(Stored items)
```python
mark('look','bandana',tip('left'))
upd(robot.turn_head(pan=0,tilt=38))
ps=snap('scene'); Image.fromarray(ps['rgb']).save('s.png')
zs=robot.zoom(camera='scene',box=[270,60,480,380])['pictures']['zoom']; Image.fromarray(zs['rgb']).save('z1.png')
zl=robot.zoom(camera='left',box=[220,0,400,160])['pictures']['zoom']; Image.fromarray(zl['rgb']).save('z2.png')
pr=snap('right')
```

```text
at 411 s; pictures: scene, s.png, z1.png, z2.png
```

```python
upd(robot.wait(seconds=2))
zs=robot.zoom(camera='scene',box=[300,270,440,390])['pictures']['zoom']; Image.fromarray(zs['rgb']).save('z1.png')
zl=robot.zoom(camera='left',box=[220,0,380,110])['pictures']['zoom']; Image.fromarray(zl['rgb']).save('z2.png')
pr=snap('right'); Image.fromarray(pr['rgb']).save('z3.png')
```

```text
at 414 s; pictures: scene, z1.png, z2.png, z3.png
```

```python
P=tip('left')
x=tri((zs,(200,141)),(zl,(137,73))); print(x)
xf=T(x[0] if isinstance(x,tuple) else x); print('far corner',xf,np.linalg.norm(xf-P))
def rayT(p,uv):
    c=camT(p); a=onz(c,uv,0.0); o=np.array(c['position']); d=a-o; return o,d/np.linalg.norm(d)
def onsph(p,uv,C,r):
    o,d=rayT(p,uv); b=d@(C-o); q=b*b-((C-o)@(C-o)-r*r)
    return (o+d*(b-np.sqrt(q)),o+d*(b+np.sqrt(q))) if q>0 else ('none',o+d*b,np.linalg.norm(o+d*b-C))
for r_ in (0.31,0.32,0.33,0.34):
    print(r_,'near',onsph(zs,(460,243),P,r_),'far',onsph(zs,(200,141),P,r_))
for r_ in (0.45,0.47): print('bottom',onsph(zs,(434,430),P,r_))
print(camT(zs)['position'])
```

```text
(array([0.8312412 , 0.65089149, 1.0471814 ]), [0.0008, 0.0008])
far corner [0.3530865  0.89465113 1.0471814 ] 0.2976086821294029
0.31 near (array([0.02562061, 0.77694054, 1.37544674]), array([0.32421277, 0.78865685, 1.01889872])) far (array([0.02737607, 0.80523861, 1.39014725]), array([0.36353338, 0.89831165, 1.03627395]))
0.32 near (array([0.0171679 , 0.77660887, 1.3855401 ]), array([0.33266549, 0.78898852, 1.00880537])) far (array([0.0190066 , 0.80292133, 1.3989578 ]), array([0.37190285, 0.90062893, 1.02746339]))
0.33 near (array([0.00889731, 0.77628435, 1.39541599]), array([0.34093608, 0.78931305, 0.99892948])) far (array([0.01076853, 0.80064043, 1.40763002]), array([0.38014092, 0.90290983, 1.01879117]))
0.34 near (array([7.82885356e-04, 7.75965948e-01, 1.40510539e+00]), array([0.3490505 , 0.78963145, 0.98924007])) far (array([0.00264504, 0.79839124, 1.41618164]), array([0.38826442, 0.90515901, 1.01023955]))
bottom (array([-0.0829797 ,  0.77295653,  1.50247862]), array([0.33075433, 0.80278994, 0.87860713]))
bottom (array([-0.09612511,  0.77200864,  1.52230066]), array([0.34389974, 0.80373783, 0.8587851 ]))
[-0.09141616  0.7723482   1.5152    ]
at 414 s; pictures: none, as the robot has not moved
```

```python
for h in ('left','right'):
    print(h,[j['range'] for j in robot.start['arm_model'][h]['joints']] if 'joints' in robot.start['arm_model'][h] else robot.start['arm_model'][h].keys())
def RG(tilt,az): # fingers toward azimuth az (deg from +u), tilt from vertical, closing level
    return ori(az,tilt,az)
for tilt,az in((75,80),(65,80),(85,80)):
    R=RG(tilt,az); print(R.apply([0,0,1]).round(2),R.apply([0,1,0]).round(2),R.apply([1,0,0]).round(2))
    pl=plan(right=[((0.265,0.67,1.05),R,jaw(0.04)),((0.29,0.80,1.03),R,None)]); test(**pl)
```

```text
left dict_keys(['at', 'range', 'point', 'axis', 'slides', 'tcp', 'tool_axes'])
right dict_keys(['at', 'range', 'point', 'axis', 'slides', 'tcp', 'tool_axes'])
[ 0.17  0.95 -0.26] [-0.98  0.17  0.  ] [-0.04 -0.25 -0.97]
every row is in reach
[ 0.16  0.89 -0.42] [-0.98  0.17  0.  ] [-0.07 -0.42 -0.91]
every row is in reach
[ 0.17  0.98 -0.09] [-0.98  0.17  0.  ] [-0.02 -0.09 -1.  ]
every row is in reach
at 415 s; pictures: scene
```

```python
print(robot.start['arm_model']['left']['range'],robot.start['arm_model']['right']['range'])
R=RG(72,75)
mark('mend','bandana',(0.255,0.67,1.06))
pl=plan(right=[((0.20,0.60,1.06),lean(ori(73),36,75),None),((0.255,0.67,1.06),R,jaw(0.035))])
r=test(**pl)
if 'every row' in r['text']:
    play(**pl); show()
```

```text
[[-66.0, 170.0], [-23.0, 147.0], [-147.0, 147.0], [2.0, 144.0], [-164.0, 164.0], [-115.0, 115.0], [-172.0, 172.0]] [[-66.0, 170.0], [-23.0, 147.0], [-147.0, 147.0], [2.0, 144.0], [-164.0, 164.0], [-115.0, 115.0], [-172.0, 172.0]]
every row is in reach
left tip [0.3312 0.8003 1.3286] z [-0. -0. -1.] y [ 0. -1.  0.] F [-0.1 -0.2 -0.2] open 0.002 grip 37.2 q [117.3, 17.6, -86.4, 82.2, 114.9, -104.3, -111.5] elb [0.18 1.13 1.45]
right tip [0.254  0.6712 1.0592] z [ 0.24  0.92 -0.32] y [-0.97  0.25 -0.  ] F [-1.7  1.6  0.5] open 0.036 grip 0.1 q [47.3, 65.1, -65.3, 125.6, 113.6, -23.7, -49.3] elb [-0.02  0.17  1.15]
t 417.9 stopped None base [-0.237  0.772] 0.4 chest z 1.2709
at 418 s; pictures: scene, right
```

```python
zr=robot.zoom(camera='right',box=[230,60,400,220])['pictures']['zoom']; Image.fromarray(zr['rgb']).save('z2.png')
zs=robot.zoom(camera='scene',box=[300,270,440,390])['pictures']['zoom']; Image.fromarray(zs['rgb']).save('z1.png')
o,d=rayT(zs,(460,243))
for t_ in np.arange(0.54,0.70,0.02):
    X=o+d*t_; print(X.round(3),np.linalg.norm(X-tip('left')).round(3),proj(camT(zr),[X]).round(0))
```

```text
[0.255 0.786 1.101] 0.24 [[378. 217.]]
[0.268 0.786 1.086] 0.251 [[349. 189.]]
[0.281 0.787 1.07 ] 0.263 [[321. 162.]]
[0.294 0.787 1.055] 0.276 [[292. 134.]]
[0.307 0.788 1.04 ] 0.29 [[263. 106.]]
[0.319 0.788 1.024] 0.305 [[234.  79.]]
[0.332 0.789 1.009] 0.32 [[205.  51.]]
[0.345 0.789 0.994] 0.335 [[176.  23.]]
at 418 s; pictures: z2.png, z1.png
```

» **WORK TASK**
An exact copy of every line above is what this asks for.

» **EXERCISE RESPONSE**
```python
mark('look','bandana',tip('left'))
upd(robot.turn_head(pan=0,tilt=38))
ps=snap('scene'); Image.fromarray(ps['rgb']).save('s.png')
zs=robot.zoom(camera='scene',box=[270,60,480,380])['pictures']['zoom']; Image.fromarray(zs['rgb']).save('z1.png')
zl=robot.zoom(camera='left',box=[220,0,400,160])['pictures']['zoom']; Image.fromarray(zl['rgb']).save('z2.png')
pr=snap('right')
```

```text
at 411 s; pictures: scene, s.png, z1.png, z2.png
```

```python
upd(robot.wait(seconds=2))
zs=robot.zoom(camera='scene',box=[300,270,440,390])['pictures']['zoom']; Image.fromarray(zs['rgb']).save('z1.png')
zl=robot.zoom(camera='left',box=[220,0,380,110])['pictures']['zoom']; Image.fromarray(zl['rgb']).save('z2.png')
pr=snap('right'); Image.fromarray(pr['rgb']).save('z3.png')
```

```text
at 414 s; pictures: scene, z1.png, z2.png, z3.png
```

```python
P=tip('left')
x=tri((zs,(200,141)),(zl,(137,73))); print(x)
xf=T(x[0] if isinstance(x,tuple) else x); print('far corner',xf,np.linalg.norm(xf-P))
def rayT(p,uv):
    c=camT(p); a=onz(c,uv,0.0); o=np.array(c['position']); d=a-o; return o,d/np.linalg.norm(d)
def onsph(p,uv,C,r):
    o,d=rayT(p,uv); b=d@(C-o); q=b*b-((C-o)@(C-o)-r*r)
    return (o+d*(b-np.sqrt(q)),o+d*(b+np.sqrt(q))) if q>0 else ('none',o+d*b,np.linalg.norm(o+d*b-C))
for r_ in (0.31,0.32,0.33,0.34):
    print(r_,'near',onsph(zs,(460,243),P,r_),'far',onsph(zs,(200,141),P,r_))
for r_ in (0.45,0.47): print('bottom',onsph(zs,(434,430),P,r_))
print(camT(zs)['position'])
```

```text
(array([0.8312412 , 0.65089149, 1.0471814 ]), [0.0008, 0.0008])
far corner [0.3530865  0.89465113 1.0471814 ] 0.2976086821294029
0.31 near (array([0.02562061, 0.77694054, 1.37544674]), array([0.32421277, 0.78865685, 1.01889872])) far (array([0.02737607, 0.80523861, 1.39014725]), array([0.36353338, 0.89831165, 1.03627395]))
0.32 near (array([0.0171679 , 0.77660887, 1.3855401 ]), array([0.33266549, 0.78898852, 1.00880537])) far (array([0.0190066 , 0.80292133, 1.3989578 ]), array([0.37190285, 0.90062893, 1.02746339]))
0.33 near (array([0.00889731, 0.77628435, 1.39541599]), array([0.34093608, 0.78931305, 0.99892948])) far (array([0.01076853, 0.80064043, 1.40763002]), array([0.38014092, 0.90290983, 1.01879117]))
0.34 near (array([7.82885356e-04, 7.75965948e-01, 1.40510539e+00]), array([0.3490505 , 0.78963145, 0.98924007])) far (array([0.00264504, 0.79839124, 1.41618164]), array([0.38826442, 0.90515901, 1.01023955]))
bottom (array([-0.0829797 ,  0.77295653,  1.50247862]), array([0.33075433, 0.80278994, 0.87860713]))
bottom (array([-0.09612511,  0.77200864,  1.52230066]), array([0.34389974, 0.80373783, 0.8587851 ]))
[-0.09141616  0.7723482   1.5152    ]
at 414 s; pictures: none, as the robot has not moved
```

```python
for h in ('left','right'):
    print(h,[j['range'] for j in robot.start['arm_model'][h]['joints']] if 'joints' in robot.start['arm_model'][h] else robot.start['arm_model'][h].keys())
def RG(tilt,az): # fingers toward azimuth az (deg from +u), tilt from vertical, closing level
    return ori(az,tilt,az)
for tilt,az in((75,80),(65,80),(85,80)):
    R=RG(tilt,az); print(R.apply([0,0,1]).round(2),R.apply([0,1,0]).round(2),R.apply([1,0,0]).round(2))
    pl=plan(right=[((0.265,0.67,1.05),R,jaw(0.04)),((0.29,0.80,1.03),R,None)]); test(**pl)
```

```text
left dict_keys(['at', 'range', 'point', 'axis', 'slides', 'tcp', 'tool_axes'])
right dict_keys(['at', 'range', 'point', 'axis', 'slides', 'tcp', 'tool_axes'])
[ 0.17  0.95 -0.26] [-0.98  0.17  0.  ] [-0.04 -0.25 -0.97]
every row is in reach
[ 0.16  0.89 -0.42] [-0.98  0.17  0.  ] [-0.07 -0.42 -0.91]
every row is in reach
[ 0.17  0.98 -0.09] [-0.98  0.17  0.  ] [-0.02 -0.09 -1.  ]
every row is in reach
at 415 s; pictures: scene
```

```python
print(robot.start['arm_model']['left']['range'],robot.start['arm_model']['right']['range'])
R=RG(72,75)
mark('mend','bandana',(0.255,0.67,1.06))
pl=plan(right=[((0.20,0.60,1.06),lean(ori(73),36,75),None),((0.255,0.67,1.06),R,jaw(0.035))])
r=test(**pl)
if 'every row' in r['text']:
    play(**pl); show()
```

```text
[[-66.0, 170.0], [-23.0, 147.0], [-147.0, 147.0], [2.0, 144.0], [-164.0, 164.0], [-115.0, 115.0], [-172.0, 172.0]] [[-66.0, 170.0], [-23.0, 147.0], [-147.0, 147.0], [2.0, 144.0], [-164.0, 164.0], [-115.0, 115.0], [-172.0, 172.0]]
every row is in reach
left tip [0.3312 0.8003 1.3286] z [-0. -0. -1.] y [ 0. -1.  0.] F [-0.1 -0.2 -0.2] open 0.002 grip 37.2 q [117.3, 17.6, -86.4, 82.2, 114.9, -104.3, -111.5] elb [0.18 1.13 1.45]
right tip [0.254  0.6712 1.0592] z [ 0.24  0.92 -0.32] y [-0.97  0.25 -0.  ] F [-1.7  1.6  0.5] open 0.036 grip 0.1 q [47.3, 65.1, -65.3, 125.6, 113.6, -23.7, -49.3] elb [-0.02  0.17  1.15]
t 417.9 stopped None base [-0.237  0.772] 0.4 chest z 1.2709
at 418 s; pictures: scene, right
```

```python
zr=robot.zoom(camera='right',box=[230,60,400,220])['pictures']['zoom']; Image.fromarray(zr['rgb']).save('z2.png')
zs=robot.zoom(camera='scene',box=[300,270,440,390])['pictures']['zoom']; Image.fromarray(zs['rgb']).save('z1.png')
o,d=rayT(zs,(460,243))
for t_ in np.arange(0.54,0.70,0.02):
    X=o+d*t_; print(X.round(3),np.linalg.norm(X-tip('left')).round(3),proj(camT(zr),[X]).round(0))
```

```text
[0.255 0.786 1.101] 0.24 [[378. 217.]]
[0.268 0.786 1.086] 0.251 [[349. 189.]]
[0.281 0.787 1.07 ] 0.263 [[321. 162.]]
[0.294 0.787 1.055] 0.276 [[292. 134.]]
[0.307 0.788 1.04 ] 0.29 [[263. 106.]]
[0.319 0.788 1.024] 0.305 [[234.  79.]]
[0.332 0.789 1.009] 0.32 [[205.  51.]]
[0.345 0.789 0.994] 0.335 [[176.  23.]]
at 418 s; pictures: z2.png, z1.png
```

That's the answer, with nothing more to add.